In April 2018, AfDB Executive Director Calleb Nyamajeje, while on a tour of Menengai Crater, revealed that they had already pumped Sh12 billion into the project.

Despite the funding, the IPPs were yet to set up the power plants, a delay which ole Nchoe attributed to them being skeptical that the wells capacity would be tenable.

To ascertain the situation, AfDB contracted an independent consultant, West Jec of Japan, to conduct a study on the steam capacity of the wells.

During the visit, ole Nchoe announced that the steam report by the consultant had given the project a clean bill of health, indicating that there was enough steam for the production of 105 MW sustainable for over two decades.

“Steam report done by West Jec consultants has demonstrated that the wells have exceeded the required amount of steam by 20 per cent. The production of 105MW can be sustained for the next 25 years,” said ole Nchoe.

Dr Nyamajeje expressed confidence in the project, adding that the bank was ready to offer further financial support.

A Geothermal development Company steam well in Menengai, Nakuru County. [Kipsang Joseph, Standard]

“After assessing the project we have noted that it has met the bank’s principle on performance-based allocation. The bank guarantees the IPPs of its support during this project,” said Nyamajeje.

In December 2016, Ketraco commenced construction of two substations and a 13km transmission line from Menengai Crater to Soilo junction, which were complete by early 2018.

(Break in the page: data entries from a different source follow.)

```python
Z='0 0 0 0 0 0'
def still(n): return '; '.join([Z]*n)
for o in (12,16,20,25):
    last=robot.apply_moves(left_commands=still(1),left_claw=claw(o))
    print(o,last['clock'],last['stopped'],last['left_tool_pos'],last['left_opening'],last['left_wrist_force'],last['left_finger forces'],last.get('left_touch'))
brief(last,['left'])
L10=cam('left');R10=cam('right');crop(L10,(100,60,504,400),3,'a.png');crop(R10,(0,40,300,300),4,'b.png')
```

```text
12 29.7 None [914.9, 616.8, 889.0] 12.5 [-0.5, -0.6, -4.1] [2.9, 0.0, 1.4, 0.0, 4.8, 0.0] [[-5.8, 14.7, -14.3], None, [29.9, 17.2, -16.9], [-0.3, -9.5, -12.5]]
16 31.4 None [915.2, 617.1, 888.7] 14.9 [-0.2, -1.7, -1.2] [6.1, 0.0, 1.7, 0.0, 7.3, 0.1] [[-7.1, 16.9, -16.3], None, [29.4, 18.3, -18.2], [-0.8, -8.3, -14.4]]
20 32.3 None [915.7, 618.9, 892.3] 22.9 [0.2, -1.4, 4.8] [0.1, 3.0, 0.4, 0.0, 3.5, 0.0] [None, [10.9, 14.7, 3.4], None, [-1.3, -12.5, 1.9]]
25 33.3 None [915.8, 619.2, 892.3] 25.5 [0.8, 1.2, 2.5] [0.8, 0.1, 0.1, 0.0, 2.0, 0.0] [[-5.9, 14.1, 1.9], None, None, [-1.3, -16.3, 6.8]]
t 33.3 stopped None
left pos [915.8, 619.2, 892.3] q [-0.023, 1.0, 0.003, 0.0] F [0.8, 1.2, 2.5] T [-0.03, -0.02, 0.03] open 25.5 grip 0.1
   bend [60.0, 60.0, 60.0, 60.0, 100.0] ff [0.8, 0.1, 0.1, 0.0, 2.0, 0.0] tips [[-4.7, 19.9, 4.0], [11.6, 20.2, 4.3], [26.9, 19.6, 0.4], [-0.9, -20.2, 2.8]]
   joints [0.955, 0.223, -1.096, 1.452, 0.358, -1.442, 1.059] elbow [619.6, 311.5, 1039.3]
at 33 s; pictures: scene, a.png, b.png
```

“The project includes the construction of a 132kV substation at Menengai, extension of the bay in the existing Soilo substation and transmission line infrastructure connecting the two. In the future the substation will evacuate 400MW via 400kV lines,” Ketraco announced in March 2016.

Ketraco Managing Director Fernandes Barasa described the project as challenging, citing the loose volcanic soils and fissures along the route where the transmission lines and substations are.

“The cavities and fault lines run across the entire substation area, some deep to upwards of three metres. It has been a challenging project for us. It called for design and construction of a concrete raft,” said Barasa.

With all the infrastructure set, all eyes are now on the IPPs who to date are yet to set up power plants at the crater.

Sosian Energy, for instance, confirms that they had completed designs for their power plants and signed contacts with the relevant agencies.

“The power plant shall consist of various components; buildings, turbines and generators, pumps, condensers, gas removal system, cooling tower, electrical and control system and other balance of system elements,” the company indicates on its website.

“All the necessary permits and contractual documentation has been issued. Sosian Energy has signed an EPC and O and M Contract with Kaishan Group,” the company adds.

Othieno has, however, revealed that GDC was in the process of finalising financial commitments with the IPPs for them to commence setting up power plants.

“We participated in and facilitated the process of financial closure for Quantum Power East Africa and Sosian Energy to enable them commence construction of a 35MW power plant, each at Menengai. Efforts are underway to facilitate OrPower 22 towards achieving financial close,” said Othieno.

Two years into steam exploration in Silali, Baringo County, GDC in September 2019 announced success after the company struck steam at Paka fields and continued to Korosi area where in mid-January this year they commenced the drilling of a second well.

At the Silali project, the company is targeting to tap at least 300MW in the first phase with the support of German development bank-Kfw, Geothermal Risk Mitigation Fund, Jica and United Nations Environment Programme.

The company estimates that the three sites have the potential of generating 3,000MW upon completion.